Una noche soñé que era flaca y atractiva, y al día siguiente, desperté siendo flaca y atractiva. Los hombres volteaban a verme en la calle, las personas me hacían comentarios agradables, me cedían el asiento en el transporte público, me pedían mi número telefónico, lucía fabulosa con cualquier prenda que usara y todo apuntaba a que mi vida no podía ser mejor.

Al ser flaca y atractiva, el mundo me trataba mejor que nunca y la vida parecía sonreírme, pero después de cierto tiempo, comencé a experimentar algo muy similar al hartazgo. Cuando conversaba con la gente, no ponían atención en lo que yo decía sino en mi persona, y me interrumpían con comentarios acerca de mi imagen; en un principio era halagador, pero después se tornó frustrante: sentía que a nadie le interesaban mis ideas o mis opiniones, y que nadie me tomaba en serio.

Otra noche cualquiera, soñé que era sumamente inteligente y que todo lo que hacía, decía y pensaba, tenía un sentido. Al día siguiente desperté siendo sumamente inteligente, y las personas me bombardeaban con preguntas para las cuales, sin importar su naturaleza, siempre tenía una respuesta. Cuando empecé a ser sumamente inteligente, me gustaba saber todo lo que sabía porque pensaba que esa cualidad podría usarse en favor del prójimo y de aquellos seres que más lo necesitaran, pero esa inteligencia adquirió fama y, lo que primero era un don, poco a poco se fue convirtiendo en un motivo de vanagloria, de presunción y pedantería. Yo no me daba cuenta de nada, sólo me interesaba la admiración y el reconocimiento de los demás.

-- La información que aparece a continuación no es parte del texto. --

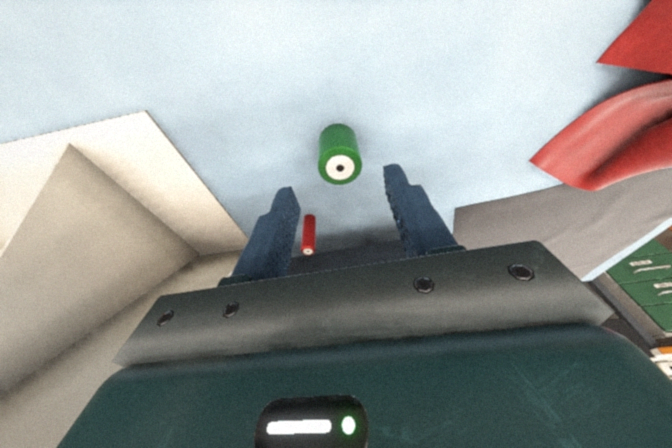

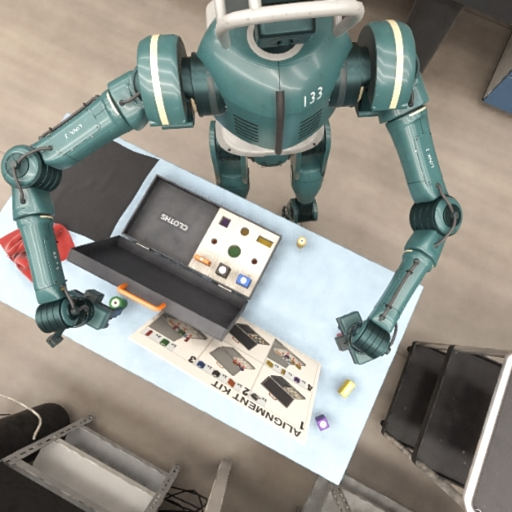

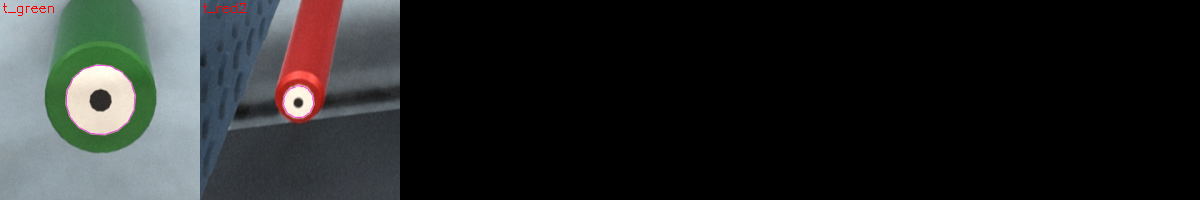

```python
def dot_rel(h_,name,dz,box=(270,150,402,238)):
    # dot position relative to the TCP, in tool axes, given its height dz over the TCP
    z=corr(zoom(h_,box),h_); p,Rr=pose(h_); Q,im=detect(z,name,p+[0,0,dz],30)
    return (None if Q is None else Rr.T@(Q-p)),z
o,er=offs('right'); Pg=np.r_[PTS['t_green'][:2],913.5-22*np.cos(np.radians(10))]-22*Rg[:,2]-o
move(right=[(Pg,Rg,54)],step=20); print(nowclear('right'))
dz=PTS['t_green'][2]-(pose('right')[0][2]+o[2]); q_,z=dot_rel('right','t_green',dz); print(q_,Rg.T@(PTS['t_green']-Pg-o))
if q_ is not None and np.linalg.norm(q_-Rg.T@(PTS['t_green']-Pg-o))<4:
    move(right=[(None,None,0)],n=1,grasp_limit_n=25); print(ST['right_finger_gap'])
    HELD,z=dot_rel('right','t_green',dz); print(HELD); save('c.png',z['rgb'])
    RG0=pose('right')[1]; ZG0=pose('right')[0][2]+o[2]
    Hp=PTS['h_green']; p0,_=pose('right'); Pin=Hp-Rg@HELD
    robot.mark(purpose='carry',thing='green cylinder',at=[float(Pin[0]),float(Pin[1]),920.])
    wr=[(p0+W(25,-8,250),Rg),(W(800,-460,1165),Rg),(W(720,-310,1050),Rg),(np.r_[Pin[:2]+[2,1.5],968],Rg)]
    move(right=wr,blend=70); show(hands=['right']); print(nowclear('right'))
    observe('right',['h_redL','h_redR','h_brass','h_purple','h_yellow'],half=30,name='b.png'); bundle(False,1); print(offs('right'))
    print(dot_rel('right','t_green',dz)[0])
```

En una ocasión, sin embargo, estaba completamente sola, admirando mis diplomas y los premios que me granjeó esa inteligencia sin precedentes, y me di cuenta de que ninguna de esas cosas, ninguno de esos cuadros en la pared, ninguna de esas piezas de latón y de bronce, podría sustituir el contacto humano que yo había eliminado completamente de mi vida. Miraba por encima del hombro a todos y les hacía sentir que no tenían derecho a dirigirme la palabra a menos que su inteligencia fuera equiparable a la mía, lo que me condenó a la más terrible de las soledades. Esa noche me fui a dormir y soñé que era una persona bellísima por dentro, y, como era de esperarse, a la mañana siguiente desperté convertida en una persona bellísima por dentro.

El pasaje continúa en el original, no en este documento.